I used to be afraid that there were alligators under my bed. Turns out I was not such a foolish child after all.
The alligators have gotten too big for their breeches. I guess that's what happens when you over-protect a species that doesn't appear to need much protecting.
I'm happy to say that it's legal to hunt them in S.C. now, though I don't know when, how or where to do it.
Unfortunately, for the "where" part, it seems you don't have to look very far. A couple of weeks ago, at Betty's Diner on this end of town, or rather, since I'm not in town and Betty's not either, I guess you'd say sort of in this neck of the woods, had a10-12 foot alligator relishing the aroma of cooking hamburgers, fried chicken and tasty customers from just off Betty's property line. Since the marauder wasn't technically on her property and was a good tipper, the authorities wouldn't do anything about it.
“I check under my car when I go out,” said Betty Mack, 59, the diner’s chief cook and restaurant’s namesake who says her specialty is her fast-selling, secret-recipe, nonalcoholic green fruit drink she calls “Jesus.”
The gator hung out all day Friday.
And then, about 35 minutes from here in another town where alligators do not belong, a family heard a noise on the porch at 3:00 a.m. and thought it was a burglar. I think I would have preferred a burglar.
It was a nine-foot alligator. On their porch! And what's with the rug (picture above)? Remind anybody other than me of Little Red Riding Hood? This is serious, folks?
What the heck was a nine-foot alligator -- impersonating an alligator wearing a rung -- doing making a ruckus on their porch? Alligators do not belong next to restaurant parking lots. They don't belong on people's porches.
I'm beginning to believe that they belong in the purse-and-shoe shops. A few alligators is a natural wonder.
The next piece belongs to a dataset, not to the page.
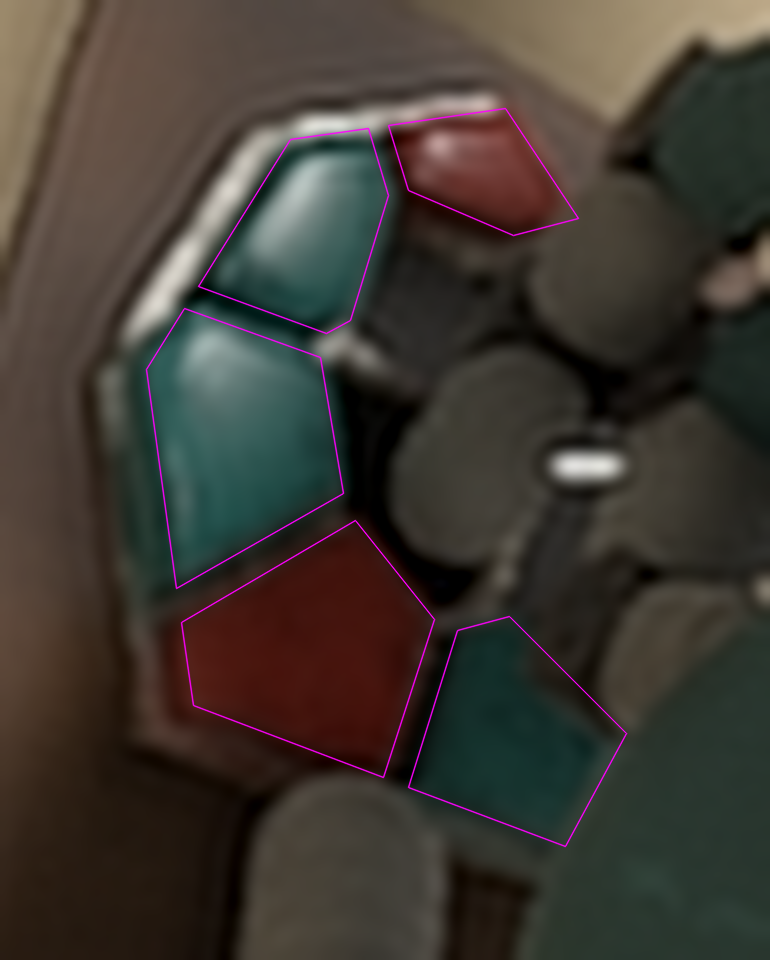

Alligators leaving their natural habitats (and I'm not talking about how we encroached on them -- they do not belong this far away from their snaky rivers and golf courses near the coast) is how you lose an arm.
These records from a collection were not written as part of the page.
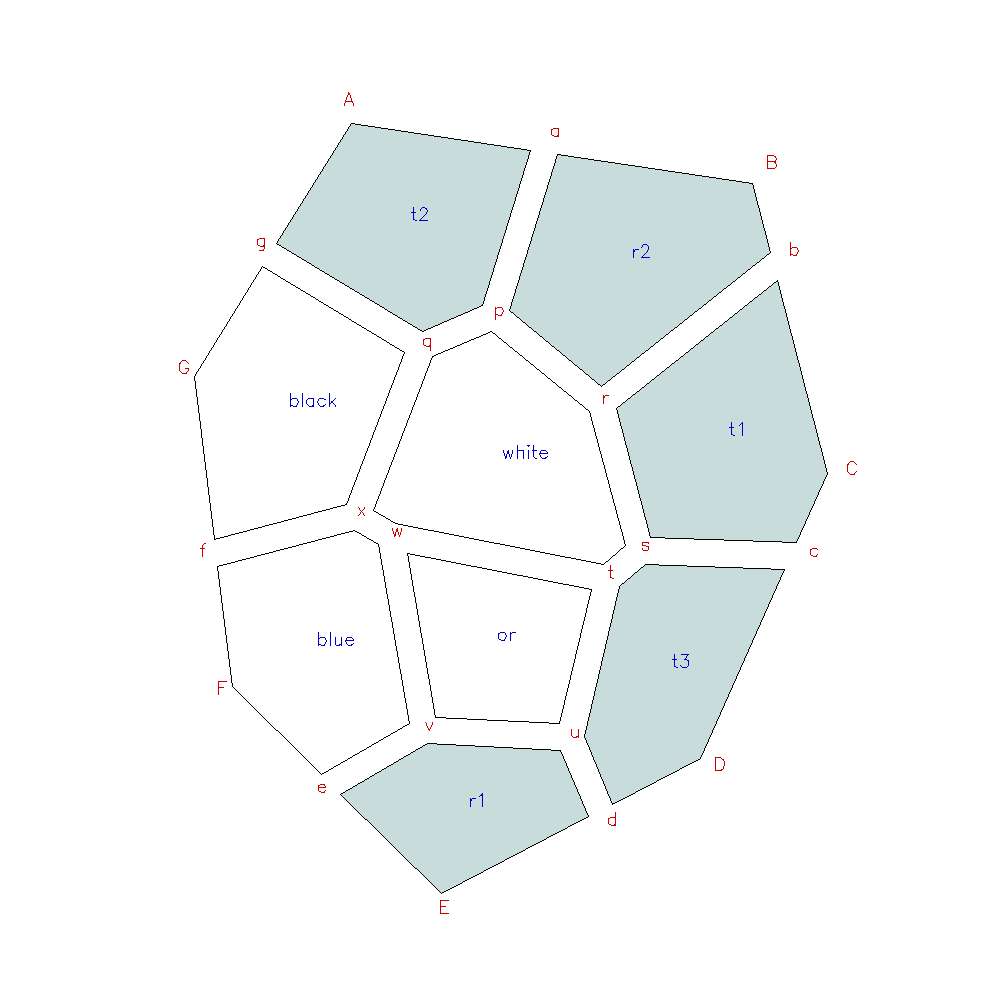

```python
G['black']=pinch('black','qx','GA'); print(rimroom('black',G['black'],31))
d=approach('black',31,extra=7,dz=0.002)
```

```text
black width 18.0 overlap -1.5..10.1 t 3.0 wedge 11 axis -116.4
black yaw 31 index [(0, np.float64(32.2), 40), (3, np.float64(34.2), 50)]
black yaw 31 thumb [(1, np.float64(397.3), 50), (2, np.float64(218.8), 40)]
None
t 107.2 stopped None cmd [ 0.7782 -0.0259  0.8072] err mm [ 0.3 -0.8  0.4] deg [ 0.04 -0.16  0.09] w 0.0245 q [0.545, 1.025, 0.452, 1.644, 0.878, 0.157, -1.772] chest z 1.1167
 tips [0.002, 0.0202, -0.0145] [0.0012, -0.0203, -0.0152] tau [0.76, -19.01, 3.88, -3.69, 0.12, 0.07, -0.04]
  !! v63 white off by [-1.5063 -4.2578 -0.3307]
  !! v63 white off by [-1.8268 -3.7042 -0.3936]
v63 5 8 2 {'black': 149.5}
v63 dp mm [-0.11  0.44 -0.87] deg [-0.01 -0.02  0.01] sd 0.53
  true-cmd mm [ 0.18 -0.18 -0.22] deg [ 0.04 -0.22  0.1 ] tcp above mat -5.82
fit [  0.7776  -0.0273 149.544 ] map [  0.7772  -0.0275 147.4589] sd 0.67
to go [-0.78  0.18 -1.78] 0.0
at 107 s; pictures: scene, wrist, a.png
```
I had a friend who used to be in public relations for Jekyll Island. Every now and then she'd have to handle a situation where a tourist would have Poopsie the beribboned poodle on a leash, and an alligator would snatch Poopsie and gobble her down in one bite, just leaving the leash and the horror-stricken tourist. And my friend with a PR problem. (Poodles are apparently alligator chocolate.)
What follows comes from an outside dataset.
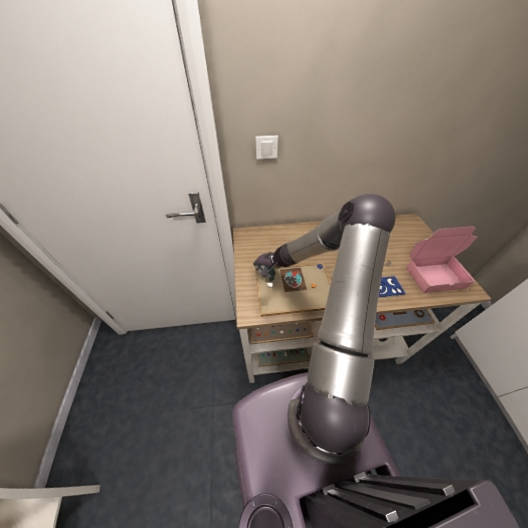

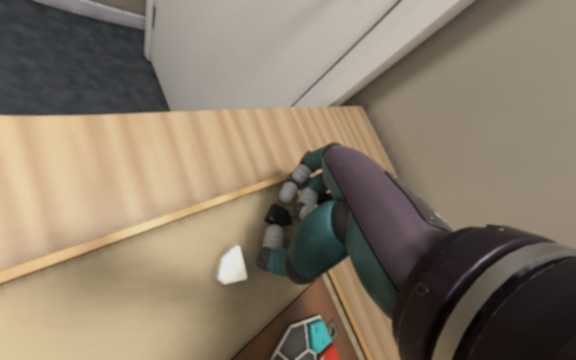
Anyway. I don't know where I'm going with this, but one thing's for sure: I'm not going outside.


A few years ago, a gator was sunning itself on the shoulder of the causeway that crosses Mobile Bay. A patrol car responded and the officer tried to intimidate the gator with the bulk of his vehicle, just wanting to nudge him back into the water. Intimidation was an abject failure -- the gator turned its head and chomped a huge hunk out of the officer's bumper!
Posted by: lori | June 03, 2009 at 09:54 AM
They aren't "nice little pets" are they????